竈では米を煮るのではなく、おこわのように蒸して食べていました。このとき使ったのが稲作とともに大陸から伝わった甑(こしき)という土器です。現代の蒸し器のような構造で、米を布で包むか、かごに入れるかして蒸したようです。

横浜市にある古墳時代の遺跡からは、木の皮で編んだ弁当箱に入ったおにぎり8個が見つかっています。餅米の玄米を蒸して、団子のように固めてありました。古墳時代から平安時代にかけて北九州の防衛にあたった防人も、蒸した餅米を固めて携帯したようです。

 

【天然痘が引き起こした内乱】

6世紀後半、聖徳太子の祖父にあたる欽明天皇の時代に、大陸から百済をへて日本に仏教が伝来しました。それからまもなく、瘡(かさ)、現代でいう天然痘の記述が『日本書紀』に登場します。

僧をはじめとする仏教関係者が多数来日するなかで、天然痘ウイルスが持ち込まれたと考えられます。

天然痘は急激な発熱や頭痛、関節痛で始まる感染症で、数日たつと発疹があらわれます。発疹は水ぶくれになって膿がたまり、やがて、かさぶたに変わることから「かさ」と呼ばれたのでしょう。死亡率が20~50パーセントにのぼる危険な病気で、回復しても発疹のあとが「あばた」として残りました。

『日本書紀』によると、瘡にかかった人が国中にあふれ、「身を焼かれ、打ち砕かれるようだ」と言い、泣きながら死んでいったというのですから、まさにこの世の地獄です。

人々は、天皇が仏教を嫌い、仏像を焼かせたことで仏罰がくだったのではないかと噂しました。その当時、海外から伝わった仏教を重んじる蘇我氏と、従来の神道を尊ぶ物部氏のあいだで緊張が高まっていたのです。

このときの流行が引き金となって、587年には、ついに丁未(ていび)の乱という内乱が勃発します。

この戦いに勝利した蘇我氏は権勢を強め、血縁関係にある推古天皇を擁立して、同じく蘇我氏の血が流れる聖徳太子を摂政にすえ、みずからがこれを補佐する政治体制を作りました。
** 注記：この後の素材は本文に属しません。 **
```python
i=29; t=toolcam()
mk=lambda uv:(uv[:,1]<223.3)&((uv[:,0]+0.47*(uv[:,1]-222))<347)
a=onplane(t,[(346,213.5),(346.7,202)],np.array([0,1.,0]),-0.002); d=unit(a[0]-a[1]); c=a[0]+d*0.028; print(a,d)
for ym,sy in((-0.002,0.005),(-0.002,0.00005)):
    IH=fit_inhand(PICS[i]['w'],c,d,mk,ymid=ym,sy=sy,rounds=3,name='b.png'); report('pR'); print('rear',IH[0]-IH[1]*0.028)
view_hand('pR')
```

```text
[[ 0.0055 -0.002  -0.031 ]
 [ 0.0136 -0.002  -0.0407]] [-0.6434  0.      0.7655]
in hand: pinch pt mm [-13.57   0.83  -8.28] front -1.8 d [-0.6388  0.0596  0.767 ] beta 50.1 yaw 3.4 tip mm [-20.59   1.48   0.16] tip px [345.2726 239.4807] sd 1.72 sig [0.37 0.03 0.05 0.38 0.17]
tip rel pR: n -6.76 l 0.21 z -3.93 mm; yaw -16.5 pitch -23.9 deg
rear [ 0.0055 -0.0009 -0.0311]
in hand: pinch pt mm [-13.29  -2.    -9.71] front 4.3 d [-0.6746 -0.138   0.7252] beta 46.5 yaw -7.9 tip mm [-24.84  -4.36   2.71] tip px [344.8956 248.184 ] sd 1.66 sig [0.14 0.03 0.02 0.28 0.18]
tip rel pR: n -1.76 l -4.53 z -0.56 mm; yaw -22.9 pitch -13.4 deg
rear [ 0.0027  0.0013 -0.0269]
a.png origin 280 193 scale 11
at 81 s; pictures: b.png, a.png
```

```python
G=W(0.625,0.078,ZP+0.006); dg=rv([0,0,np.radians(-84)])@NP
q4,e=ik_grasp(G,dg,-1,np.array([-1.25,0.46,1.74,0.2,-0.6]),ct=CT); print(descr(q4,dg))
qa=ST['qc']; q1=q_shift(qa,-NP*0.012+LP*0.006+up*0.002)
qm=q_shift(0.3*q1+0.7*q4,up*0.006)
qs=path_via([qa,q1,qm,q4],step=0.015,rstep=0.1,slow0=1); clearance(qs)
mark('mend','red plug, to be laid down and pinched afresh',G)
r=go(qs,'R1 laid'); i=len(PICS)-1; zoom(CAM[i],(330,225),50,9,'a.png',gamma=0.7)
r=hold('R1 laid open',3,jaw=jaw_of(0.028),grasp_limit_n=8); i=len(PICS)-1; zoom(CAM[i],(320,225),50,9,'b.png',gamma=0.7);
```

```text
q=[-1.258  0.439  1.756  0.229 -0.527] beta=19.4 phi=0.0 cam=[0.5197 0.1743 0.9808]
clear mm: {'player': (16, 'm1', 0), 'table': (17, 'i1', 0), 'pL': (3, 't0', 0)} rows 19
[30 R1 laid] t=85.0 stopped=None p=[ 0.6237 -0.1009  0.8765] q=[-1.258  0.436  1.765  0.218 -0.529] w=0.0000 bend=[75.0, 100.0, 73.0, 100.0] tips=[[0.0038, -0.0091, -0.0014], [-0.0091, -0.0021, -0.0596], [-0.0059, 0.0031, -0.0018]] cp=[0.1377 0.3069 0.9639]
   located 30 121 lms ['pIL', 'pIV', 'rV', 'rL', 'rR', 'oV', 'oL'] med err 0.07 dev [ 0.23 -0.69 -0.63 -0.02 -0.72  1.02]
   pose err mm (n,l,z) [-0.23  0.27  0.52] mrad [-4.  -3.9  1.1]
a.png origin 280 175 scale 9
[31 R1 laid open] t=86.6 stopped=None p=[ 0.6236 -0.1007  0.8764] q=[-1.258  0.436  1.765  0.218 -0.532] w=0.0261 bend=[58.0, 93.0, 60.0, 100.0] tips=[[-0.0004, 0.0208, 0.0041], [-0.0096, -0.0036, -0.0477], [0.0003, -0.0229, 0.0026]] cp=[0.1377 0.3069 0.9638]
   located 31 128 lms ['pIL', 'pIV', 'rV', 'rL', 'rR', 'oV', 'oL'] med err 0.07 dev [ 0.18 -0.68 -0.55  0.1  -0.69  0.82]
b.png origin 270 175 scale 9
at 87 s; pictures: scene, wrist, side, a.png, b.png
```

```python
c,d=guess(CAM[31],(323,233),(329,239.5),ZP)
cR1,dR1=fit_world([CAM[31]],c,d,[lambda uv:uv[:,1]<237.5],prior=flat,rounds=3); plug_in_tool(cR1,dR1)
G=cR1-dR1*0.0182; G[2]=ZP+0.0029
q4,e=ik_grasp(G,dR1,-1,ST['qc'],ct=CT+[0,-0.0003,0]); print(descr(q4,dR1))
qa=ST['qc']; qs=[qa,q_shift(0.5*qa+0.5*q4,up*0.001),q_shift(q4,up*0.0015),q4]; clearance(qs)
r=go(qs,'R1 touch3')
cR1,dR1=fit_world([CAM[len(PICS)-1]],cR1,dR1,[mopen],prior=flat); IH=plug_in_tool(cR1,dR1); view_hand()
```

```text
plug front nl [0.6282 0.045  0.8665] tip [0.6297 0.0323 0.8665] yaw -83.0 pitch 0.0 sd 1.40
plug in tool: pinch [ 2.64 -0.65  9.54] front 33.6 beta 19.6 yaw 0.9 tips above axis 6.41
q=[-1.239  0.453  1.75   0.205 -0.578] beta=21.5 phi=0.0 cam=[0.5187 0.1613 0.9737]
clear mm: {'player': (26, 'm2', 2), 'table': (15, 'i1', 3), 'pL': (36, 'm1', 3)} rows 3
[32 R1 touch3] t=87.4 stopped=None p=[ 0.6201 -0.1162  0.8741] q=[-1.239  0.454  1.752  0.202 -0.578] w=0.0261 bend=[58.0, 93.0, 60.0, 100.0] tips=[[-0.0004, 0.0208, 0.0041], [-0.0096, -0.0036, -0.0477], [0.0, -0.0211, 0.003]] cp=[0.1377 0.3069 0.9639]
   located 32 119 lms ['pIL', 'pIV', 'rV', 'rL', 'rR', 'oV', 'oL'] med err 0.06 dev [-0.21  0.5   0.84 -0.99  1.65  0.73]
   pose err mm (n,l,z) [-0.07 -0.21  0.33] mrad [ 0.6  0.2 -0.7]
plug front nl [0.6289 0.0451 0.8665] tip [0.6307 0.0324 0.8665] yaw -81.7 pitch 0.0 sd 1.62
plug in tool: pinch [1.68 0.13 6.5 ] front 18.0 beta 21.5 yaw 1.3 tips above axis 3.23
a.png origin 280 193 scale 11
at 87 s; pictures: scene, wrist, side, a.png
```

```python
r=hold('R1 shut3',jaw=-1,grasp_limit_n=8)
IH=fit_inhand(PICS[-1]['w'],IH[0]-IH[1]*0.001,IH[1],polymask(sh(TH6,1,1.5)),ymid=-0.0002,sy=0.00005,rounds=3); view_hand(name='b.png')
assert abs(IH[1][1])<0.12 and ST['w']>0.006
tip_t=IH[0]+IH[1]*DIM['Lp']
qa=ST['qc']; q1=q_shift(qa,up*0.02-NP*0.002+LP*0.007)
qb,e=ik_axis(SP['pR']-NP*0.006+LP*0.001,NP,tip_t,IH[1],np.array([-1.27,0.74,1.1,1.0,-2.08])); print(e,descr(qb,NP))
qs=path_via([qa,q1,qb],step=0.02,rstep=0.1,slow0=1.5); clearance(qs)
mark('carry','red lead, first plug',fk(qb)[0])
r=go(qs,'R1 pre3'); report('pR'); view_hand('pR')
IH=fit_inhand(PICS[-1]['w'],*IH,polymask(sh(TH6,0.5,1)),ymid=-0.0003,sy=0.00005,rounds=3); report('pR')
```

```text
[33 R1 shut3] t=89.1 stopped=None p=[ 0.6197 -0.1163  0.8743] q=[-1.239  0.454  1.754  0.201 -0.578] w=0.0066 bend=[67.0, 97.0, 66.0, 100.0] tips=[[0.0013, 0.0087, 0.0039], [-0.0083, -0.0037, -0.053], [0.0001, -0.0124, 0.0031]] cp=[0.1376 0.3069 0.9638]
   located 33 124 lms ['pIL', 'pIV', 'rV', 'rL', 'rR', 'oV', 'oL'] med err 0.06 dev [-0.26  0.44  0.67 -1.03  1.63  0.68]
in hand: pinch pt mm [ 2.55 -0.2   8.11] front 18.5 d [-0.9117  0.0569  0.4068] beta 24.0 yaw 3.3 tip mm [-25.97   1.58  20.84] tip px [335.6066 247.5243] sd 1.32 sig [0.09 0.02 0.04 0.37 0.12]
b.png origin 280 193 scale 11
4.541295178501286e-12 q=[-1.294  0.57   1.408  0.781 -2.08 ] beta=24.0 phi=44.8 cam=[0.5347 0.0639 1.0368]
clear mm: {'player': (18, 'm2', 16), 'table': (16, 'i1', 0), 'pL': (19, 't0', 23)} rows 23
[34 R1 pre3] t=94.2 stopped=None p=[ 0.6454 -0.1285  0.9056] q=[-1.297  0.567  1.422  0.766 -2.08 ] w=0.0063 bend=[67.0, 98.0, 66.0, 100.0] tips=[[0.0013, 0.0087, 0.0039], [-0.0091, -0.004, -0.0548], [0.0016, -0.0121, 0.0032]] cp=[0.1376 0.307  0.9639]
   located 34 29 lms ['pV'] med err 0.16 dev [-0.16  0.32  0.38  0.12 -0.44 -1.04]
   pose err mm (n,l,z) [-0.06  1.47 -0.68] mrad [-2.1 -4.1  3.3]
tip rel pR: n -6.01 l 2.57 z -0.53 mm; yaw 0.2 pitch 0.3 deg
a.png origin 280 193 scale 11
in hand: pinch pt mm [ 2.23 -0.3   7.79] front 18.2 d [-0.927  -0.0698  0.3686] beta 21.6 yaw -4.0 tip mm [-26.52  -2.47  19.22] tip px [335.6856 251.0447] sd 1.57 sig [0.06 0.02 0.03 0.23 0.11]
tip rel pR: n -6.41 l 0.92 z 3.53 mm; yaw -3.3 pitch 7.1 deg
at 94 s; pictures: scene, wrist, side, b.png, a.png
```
こうして仏教が急速に浸透するかに見えましたが、熱心に信仰したのは蘇我氏をはじめとする豪族にとどまり、庶民は昔ながらの自然崇拝や祖先崇拝を基礎とする神道に近い考えかたを行動の指針にしていたようです。

天然痘は近代まで繰り返し流行し、人類が天然痘の撲滅に成功するのは21世紀も近づく1980年のことです。